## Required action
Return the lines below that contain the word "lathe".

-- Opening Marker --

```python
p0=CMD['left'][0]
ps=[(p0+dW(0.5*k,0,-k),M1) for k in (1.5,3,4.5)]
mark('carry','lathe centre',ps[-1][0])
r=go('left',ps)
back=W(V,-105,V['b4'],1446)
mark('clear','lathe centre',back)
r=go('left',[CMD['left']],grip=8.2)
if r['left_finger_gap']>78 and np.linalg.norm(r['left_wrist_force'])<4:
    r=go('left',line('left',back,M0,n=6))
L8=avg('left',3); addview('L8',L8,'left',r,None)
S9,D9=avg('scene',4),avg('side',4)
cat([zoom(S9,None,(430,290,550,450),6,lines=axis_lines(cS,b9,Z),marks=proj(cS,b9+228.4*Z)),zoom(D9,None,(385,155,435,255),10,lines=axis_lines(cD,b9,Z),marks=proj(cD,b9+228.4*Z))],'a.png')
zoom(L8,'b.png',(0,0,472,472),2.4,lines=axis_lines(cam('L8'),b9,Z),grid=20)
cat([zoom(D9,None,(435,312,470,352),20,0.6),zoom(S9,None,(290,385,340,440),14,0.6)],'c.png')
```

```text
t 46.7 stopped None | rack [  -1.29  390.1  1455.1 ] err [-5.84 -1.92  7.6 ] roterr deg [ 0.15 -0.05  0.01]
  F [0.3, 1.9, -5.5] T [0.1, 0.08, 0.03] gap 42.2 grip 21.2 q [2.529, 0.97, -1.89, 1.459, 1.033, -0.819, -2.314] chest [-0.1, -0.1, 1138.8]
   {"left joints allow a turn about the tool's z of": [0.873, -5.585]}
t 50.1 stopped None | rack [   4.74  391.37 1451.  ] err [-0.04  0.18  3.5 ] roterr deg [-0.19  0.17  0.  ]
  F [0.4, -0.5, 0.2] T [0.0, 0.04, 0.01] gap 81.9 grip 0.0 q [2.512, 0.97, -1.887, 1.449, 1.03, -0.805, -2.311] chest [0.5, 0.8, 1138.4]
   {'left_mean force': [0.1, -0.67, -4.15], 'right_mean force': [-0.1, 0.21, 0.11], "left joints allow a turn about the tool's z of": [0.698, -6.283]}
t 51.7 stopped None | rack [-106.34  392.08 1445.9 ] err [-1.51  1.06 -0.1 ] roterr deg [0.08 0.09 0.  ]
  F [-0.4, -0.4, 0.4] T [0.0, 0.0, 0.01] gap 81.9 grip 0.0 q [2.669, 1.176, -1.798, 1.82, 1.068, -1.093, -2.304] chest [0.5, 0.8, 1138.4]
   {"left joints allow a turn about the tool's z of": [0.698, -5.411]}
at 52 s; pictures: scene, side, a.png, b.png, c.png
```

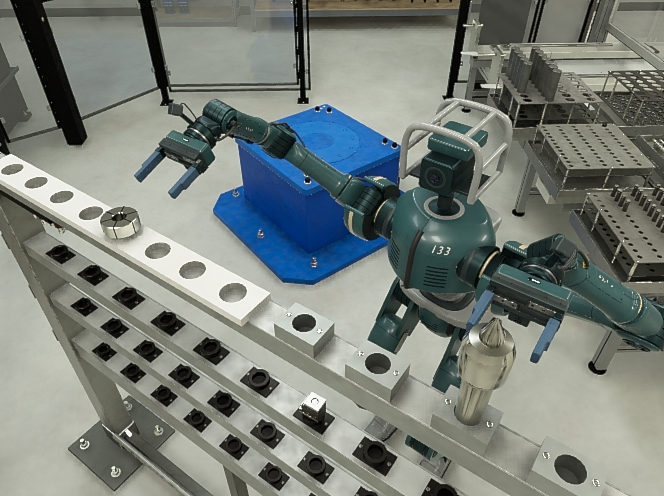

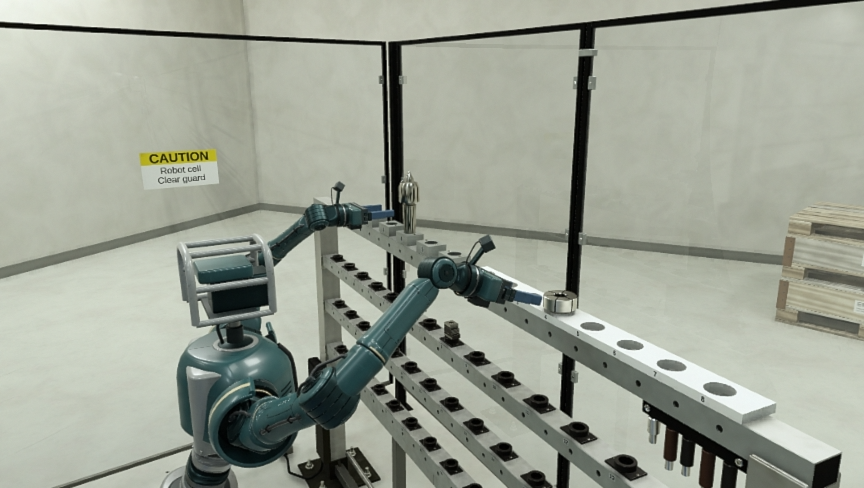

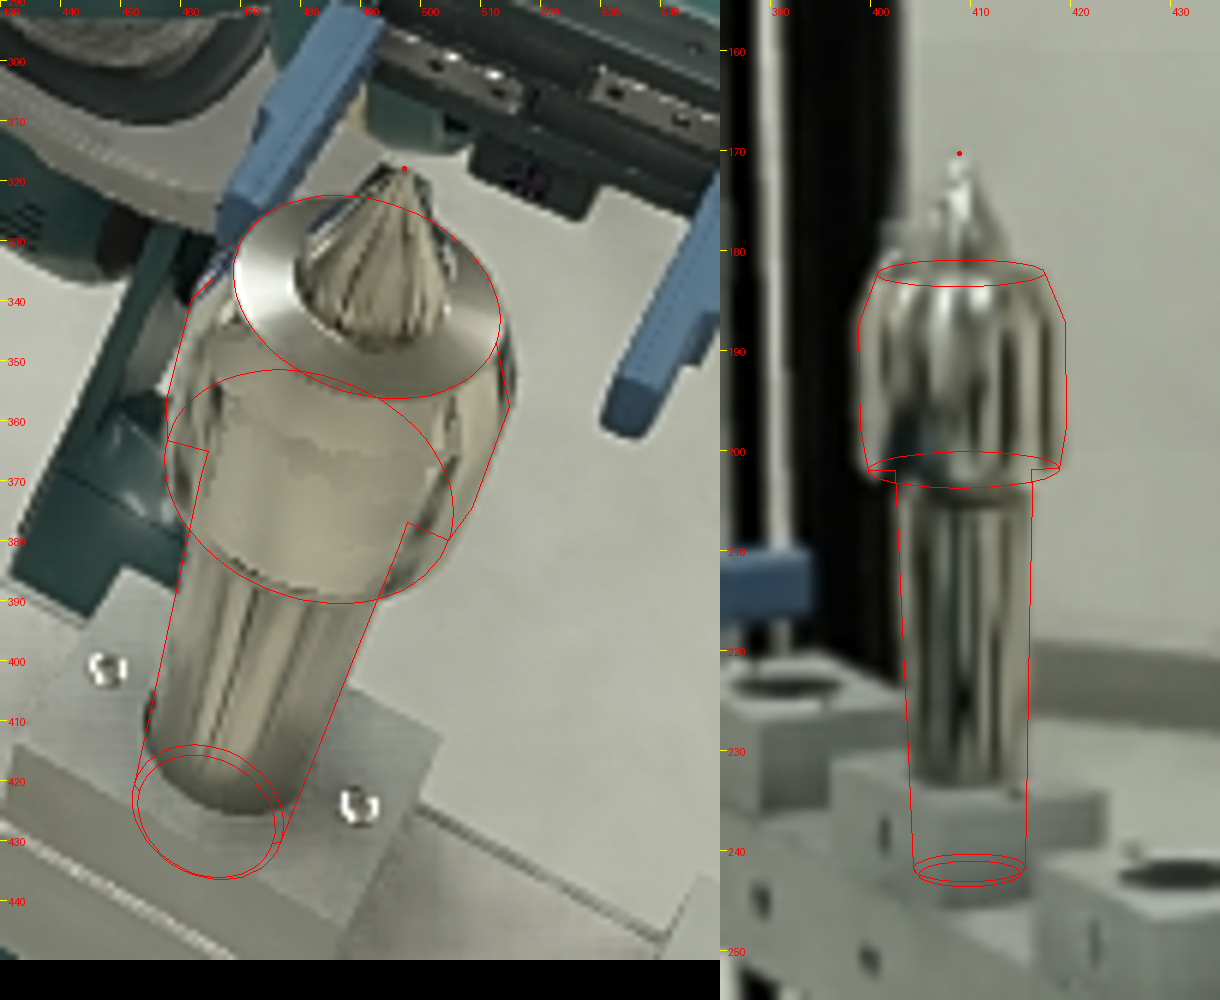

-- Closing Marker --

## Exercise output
mark('carry','lathe centre',ps[-1][0])
mark('clear','lathe centre',back)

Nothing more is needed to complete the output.